The Washington Post might be a day late and $38 billion short, but it’s being honest about Barack Obama’s failed green jobs program. According to the Post, the “$38.6 billion loan guarantee program” has created just “3,545 new, permanent jobs” “after giving out almost half the allocated amount.”
For those not doing the math at home, that means more than $5 million per job.
The Post outlined Obama administration promises to “create or save 65,000 jobs” in the green jobs category. What it left out was that, while campaigning, Obama promised to create 5 million “green” jobs. He’s about 4,996,455 short.
The green jobs program has come under scrutiny following “the collapse of Solyndra, a solar-panel maker whose closure could leave taxpayers on the hook for as much as $527 million.”
According to the Post, the White House won’t even admit it’s failing. “The Energy Department says that the green-jobs program is still on track to meet its employment goals. It claims credit for saving 33,000 jobs at Ford Motor Co. – about half of the Detroit automaker’s entire hourly and salaried U.S. workforce.”

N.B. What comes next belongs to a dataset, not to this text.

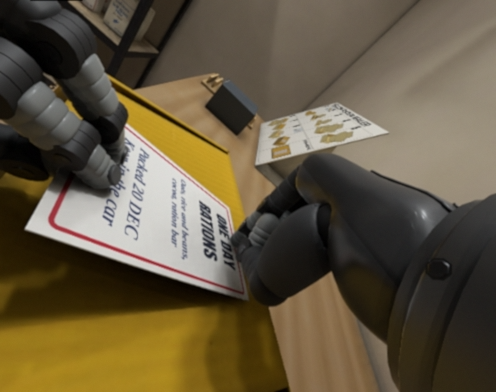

At least, however, the Post is reporting it. The broadcast networks are not. The Business & Media Institute analyzed the results of a Nexis search for the term “green jobs” and found only 4 stories out of 52 (roughly 8 percent) between Jan. 17, 2009, and Aug. 17, 2011, included any criticism. That means 92 percent had no criticism. An additional 10 stories focused on Obama’s former green jobs “czar” Van Jones resignation (because of his 9/11 Truther views) were excluded from the analysis.
Now one can ASK why Obama cancelled the Keystone Pipeline. Warren Buffet, a big supporter of Obama in donor $$$:
Buffett would profit from Keystone cancellation
By Dave Boyer
January 24, 2012
The Washington Times
Warren Buffett, whom President Obama likes to cite as a fair-minded billionaire while arguing for higher taxes on the wealthy, stands to benefit from the president’s decision to reject the Keystone XL oil pipeline permit.

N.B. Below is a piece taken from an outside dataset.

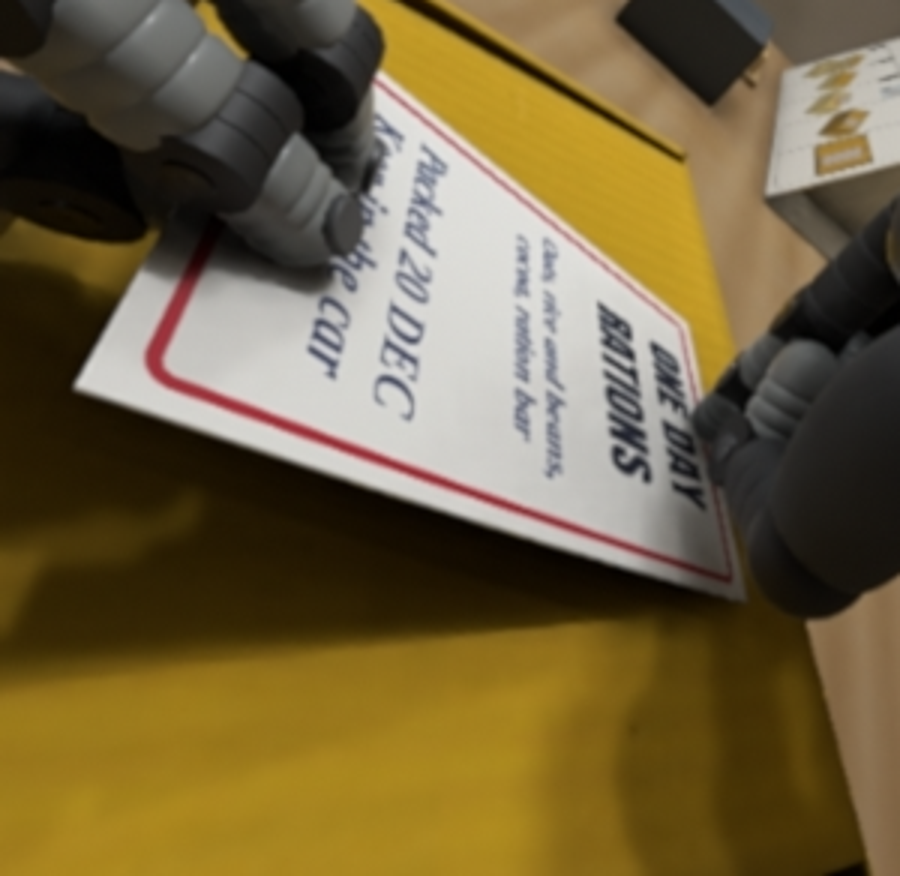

Mr. Buffett’s Berkshire Hathaway Inc. ownsBurlington Northern Santa Fe LLC, which is among the railroads that would transport oil produced in western Canada if the pipeline isn’t built. [Emphasis added]
“Whatever people bring to us, we’re ready to haul,” Krista York-Wooley, a spokeswoman for Burlington Northern, a unit of Buffett’s Omaha, Neb.-based Berkshire Hathaway Inc., told Bloomberg News. If Keystone XL “doesn’t happen, we’re here to haul,” she said.

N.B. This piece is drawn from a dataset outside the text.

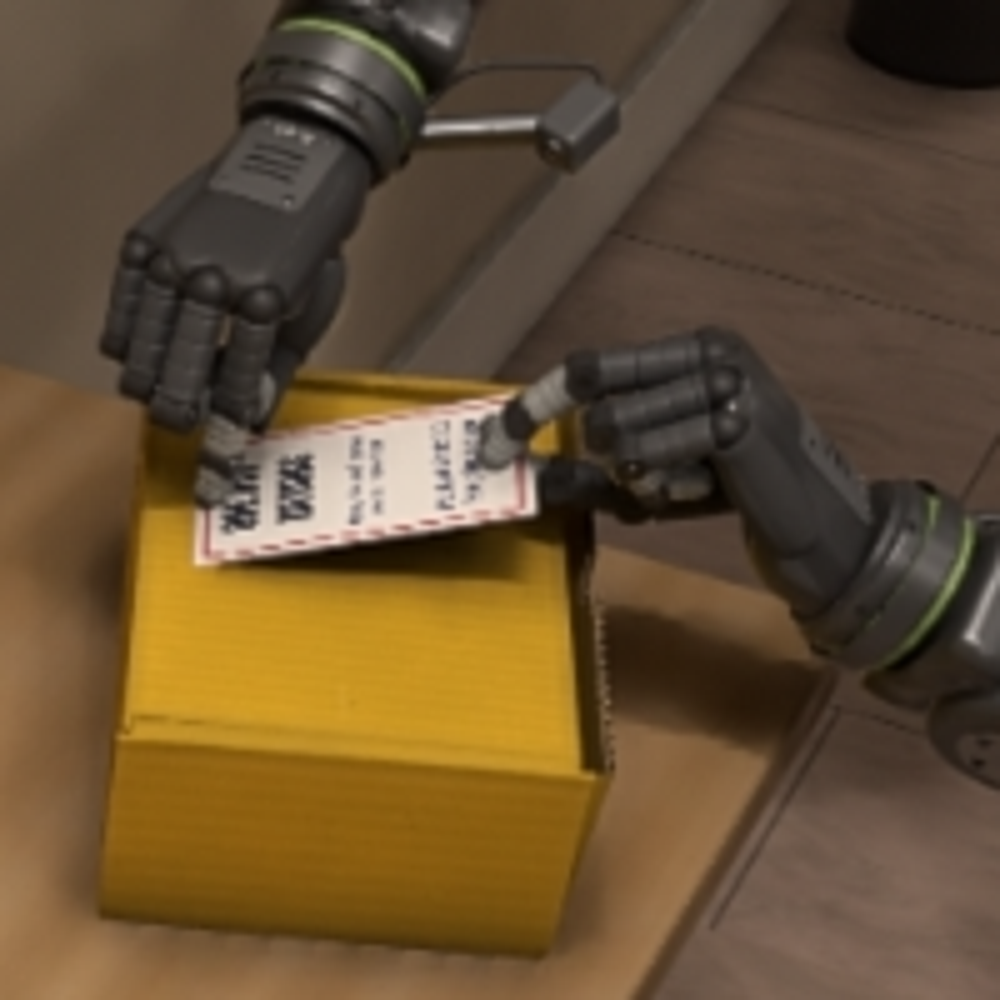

The Obama Administration rejected TransCanada’s request for a permit on Jan. 18, saying there was not enough time to review the proposal by Feb. 21, the deadline imposed by congressional Republicans eager to see the pipeline built. The decision came from the State Department, although Mr. Obama said he agreed with it.
TransCanada said it plans to submit another proposal that would avoid an environmentally sensitive route through Nebraska. The State Department had been reviewing the pipeline project tor three years when it rejected the permit.
If completed, the $7 billion Keystone XL would deliver 700,000 barrels a day of crude from oil sands in Canada to Texas refineries on the coast of the Gulf of Mexico. It would traverse about 1,600 miles.
The State Department’s review of the project said shipping oil via rail is more costly than delivering it to refineries by pipeline.
Republicans, labor unions and even some Democrats have criticized the administration’s rejection of the pipeline permit, saying it would create up to 20,000 jobs.